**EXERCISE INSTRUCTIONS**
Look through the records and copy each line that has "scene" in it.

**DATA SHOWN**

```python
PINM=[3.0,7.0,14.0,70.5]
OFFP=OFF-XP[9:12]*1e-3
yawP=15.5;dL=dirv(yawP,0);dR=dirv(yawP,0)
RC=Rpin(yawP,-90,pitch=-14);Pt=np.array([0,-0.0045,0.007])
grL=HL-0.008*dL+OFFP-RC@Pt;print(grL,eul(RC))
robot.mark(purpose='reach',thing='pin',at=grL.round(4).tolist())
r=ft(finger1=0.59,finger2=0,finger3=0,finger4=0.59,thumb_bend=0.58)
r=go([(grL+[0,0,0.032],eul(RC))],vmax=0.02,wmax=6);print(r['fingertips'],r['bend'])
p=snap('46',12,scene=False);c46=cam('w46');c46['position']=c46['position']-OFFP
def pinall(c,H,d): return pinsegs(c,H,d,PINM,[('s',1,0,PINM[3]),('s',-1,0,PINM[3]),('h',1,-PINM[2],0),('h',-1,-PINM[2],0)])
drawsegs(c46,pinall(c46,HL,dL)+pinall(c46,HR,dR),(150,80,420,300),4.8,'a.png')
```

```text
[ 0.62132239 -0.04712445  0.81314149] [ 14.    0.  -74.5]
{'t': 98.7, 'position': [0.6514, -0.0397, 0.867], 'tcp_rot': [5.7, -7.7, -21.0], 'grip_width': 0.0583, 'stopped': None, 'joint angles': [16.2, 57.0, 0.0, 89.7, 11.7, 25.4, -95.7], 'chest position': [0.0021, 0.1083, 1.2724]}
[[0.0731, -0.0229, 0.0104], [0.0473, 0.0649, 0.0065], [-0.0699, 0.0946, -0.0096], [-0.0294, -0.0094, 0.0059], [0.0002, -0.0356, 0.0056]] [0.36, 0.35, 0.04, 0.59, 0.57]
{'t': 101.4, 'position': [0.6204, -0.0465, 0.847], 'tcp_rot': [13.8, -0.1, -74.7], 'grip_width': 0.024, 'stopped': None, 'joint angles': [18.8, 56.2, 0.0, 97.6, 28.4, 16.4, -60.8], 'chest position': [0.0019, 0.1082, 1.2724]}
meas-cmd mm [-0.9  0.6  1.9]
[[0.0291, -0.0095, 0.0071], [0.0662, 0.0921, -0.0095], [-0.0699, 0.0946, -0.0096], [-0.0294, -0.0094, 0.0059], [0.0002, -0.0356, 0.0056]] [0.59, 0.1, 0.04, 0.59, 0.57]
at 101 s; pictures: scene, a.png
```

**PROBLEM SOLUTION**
p=snap('46',12,scene=False);c46=cam('w46');c46['position']=c46['position']-OFFP
at 101 s; pictures: scene, a.png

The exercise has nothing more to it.